Modern, secular, Portuguese intellectuals owe their origin to a class of university trained professionals that for more than one and a half century dominated the cultural and political landscape in the country - the lawyers graduated at the Universidade de Coimbra, for more than 150 years the only university existing in Portugal.
It is the culture of lawyers, with its characteristic adversity towards each other, in which life is transformed into a battlefield of mutual blame, suspicion and accusations, that is responsible for the pervasive attitude among Portuguese intellectuals of mutual hate, rivalry and rancor, and for their tendency to join in ideological groups permanently at war with each other.
It is this culture that explains why reading Portuguese newspapers, watching political or even academic debates, one gets the impression that the Portuguese do not trust and do not like each other and are thus constantly calling for fiscais and new laws to control the citizenry. It goes without saying that the people who make the laws to control their fellow citizens are the lawyers themselves, and the fiscais, certainly those in the top and most rewarding positions, are typically people with a degree in law.
As the Portuguese society joined the European Union in 1986 and opened to the World, many Portuguese students were sent abroad to study science, economics, medicine and other fields. Coming from a small, closed, country, this openess certainly helped them to broaden their outlooks regarding life and the universe. There is one field, however, where students could not go abroad because it is a field distinctively Portuguese, and that is law. This people have remained forever closed in their narrow, archaic, corporativistic, adversarial way of thinking and they remain, in my view, the greatest obstacle to an open, progressive, and truly free Portuguese society.

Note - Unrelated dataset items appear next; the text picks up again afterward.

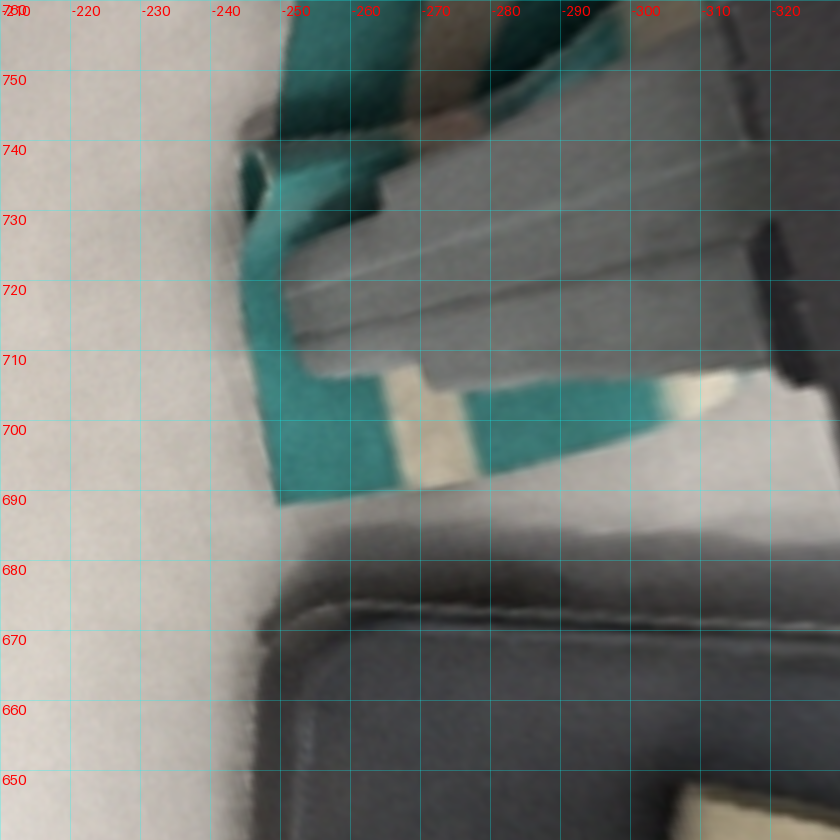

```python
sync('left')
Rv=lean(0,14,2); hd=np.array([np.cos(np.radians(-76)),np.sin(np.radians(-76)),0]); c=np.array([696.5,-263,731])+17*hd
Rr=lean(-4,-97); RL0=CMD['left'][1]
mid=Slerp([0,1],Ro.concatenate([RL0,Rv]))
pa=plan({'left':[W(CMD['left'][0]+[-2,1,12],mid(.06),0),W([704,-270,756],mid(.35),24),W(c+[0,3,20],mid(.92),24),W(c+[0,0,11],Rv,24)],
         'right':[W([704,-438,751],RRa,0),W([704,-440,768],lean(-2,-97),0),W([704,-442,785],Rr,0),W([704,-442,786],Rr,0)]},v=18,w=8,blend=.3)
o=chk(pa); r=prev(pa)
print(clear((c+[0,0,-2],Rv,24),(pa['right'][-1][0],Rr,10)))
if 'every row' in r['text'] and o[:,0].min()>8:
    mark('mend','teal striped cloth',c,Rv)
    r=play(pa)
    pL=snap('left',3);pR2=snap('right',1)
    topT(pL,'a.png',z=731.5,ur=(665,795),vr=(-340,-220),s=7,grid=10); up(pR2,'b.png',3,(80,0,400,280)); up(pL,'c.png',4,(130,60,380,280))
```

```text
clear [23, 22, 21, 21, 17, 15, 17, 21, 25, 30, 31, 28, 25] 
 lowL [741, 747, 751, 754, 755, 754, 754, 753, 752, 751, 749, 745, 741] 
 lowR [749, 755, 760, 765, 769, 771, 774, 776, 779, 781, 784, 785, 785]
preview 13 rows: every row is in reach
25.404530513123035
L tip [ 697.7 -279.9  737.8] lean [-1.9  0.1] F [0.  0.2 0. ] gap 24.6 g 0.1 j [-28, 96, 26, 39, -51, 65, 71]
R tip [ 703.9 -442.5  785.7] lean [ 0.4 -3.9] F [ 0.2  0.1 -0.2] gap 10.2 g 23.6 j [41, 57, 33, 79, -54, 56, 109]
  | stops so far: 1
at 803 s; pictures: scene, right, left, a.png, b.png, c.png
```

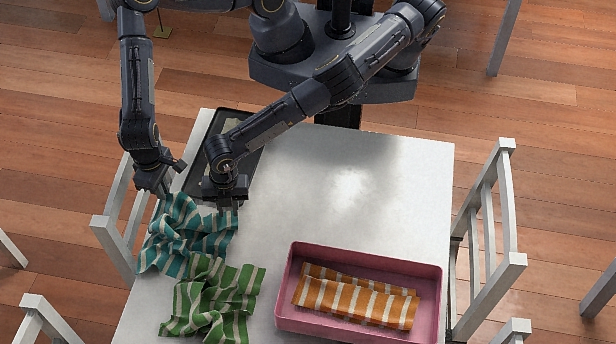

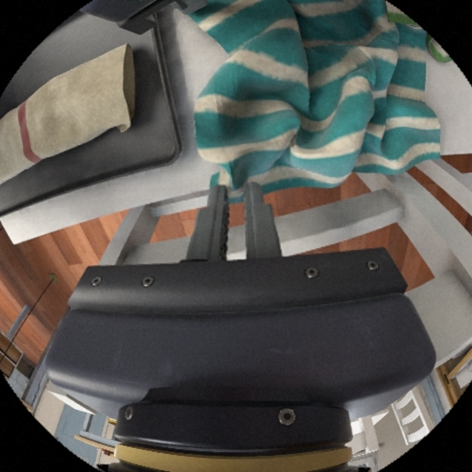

It was in this state of mind that, a few days ago, I entered the New Year. I could not free myself of thinking about Fichte´s solution to get rid of what he saw as the inconveniences caused by the Jews in the Germany of his time. Thus, for 2008 my great wish turned out in my imagination to be that I would become sufficiently wealthy to send all the Portuguese people having an academic background in law - Direito, as it is called here - to a paradise island for a period of ten years, with all conveniences of life freely available.
I am quite sure that one month later that paradise island would be turned into an inferno. But I am equally sure that the almost ten million Portuguese people remaining in the country would enjoy the most prosperous, free and peaceful decade of their lives.